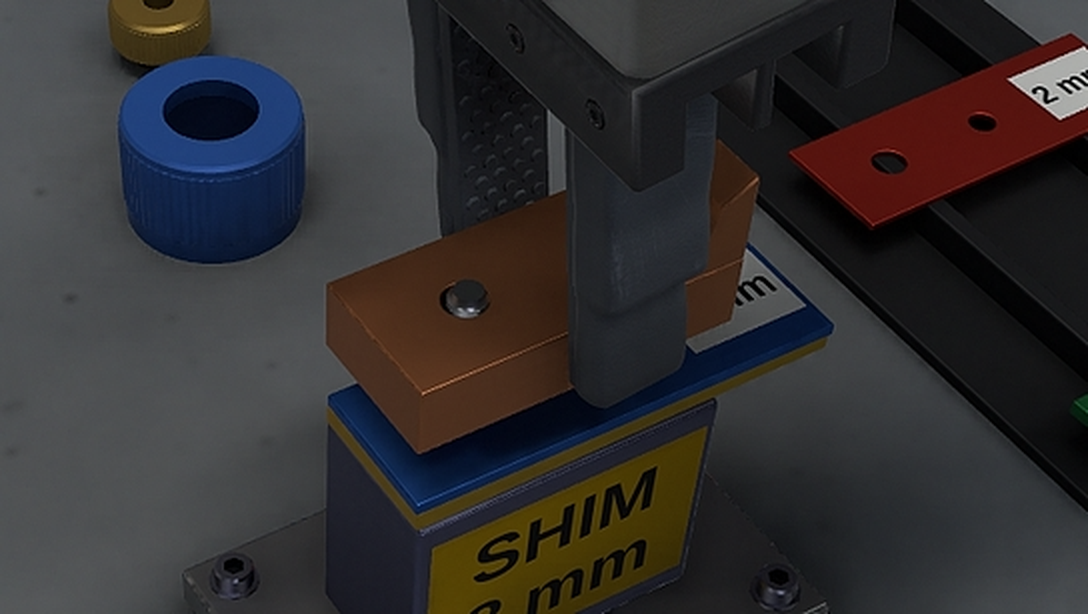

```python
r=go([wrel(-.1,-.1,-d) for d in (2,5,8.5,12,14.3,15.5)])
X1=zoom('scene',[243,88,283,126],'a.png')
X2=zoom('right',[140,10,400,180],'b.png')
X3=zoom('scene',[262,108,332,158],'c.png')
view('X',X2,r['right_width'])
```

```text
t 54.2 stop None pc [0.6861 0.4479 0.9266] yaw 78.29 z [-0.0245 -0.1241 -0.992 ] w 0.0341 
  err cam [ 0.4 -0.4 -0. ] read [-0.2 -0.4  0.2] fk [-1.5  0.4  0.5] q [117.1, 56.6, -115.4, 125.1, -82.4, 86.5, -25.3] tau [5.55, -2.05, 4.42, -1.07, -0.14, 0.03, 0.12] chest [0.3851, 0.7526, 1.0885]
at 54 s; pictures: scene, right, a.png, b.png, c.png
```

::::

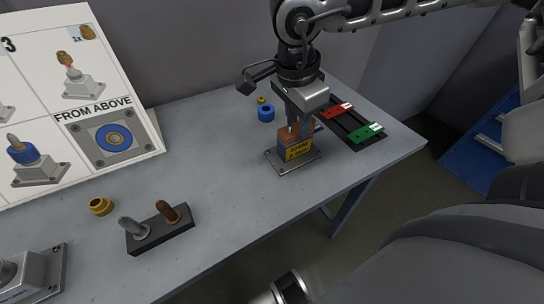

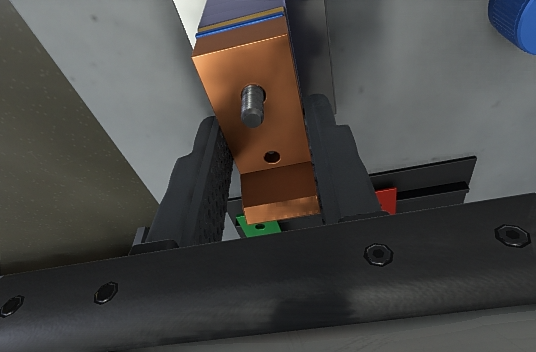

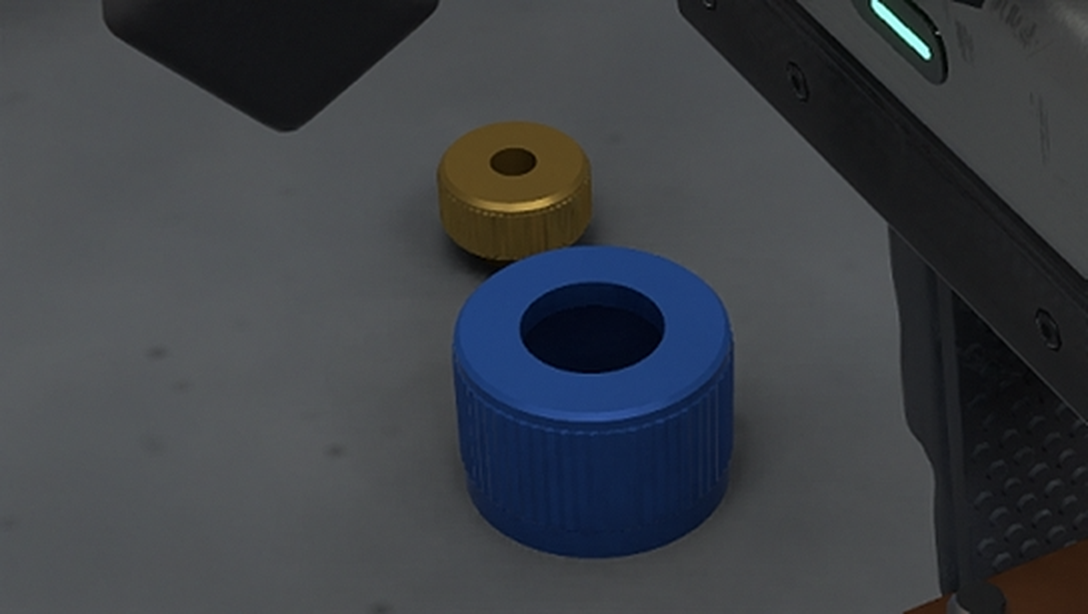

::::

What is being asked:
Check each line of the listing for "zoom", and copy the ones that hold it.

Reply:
X1=zoom('scene',[243,88,283,126],'a.png')
X2=zoom('right',[140,10,400,180],'b.png')
X3=zoom('scene',[262,108,332,158],'c.png')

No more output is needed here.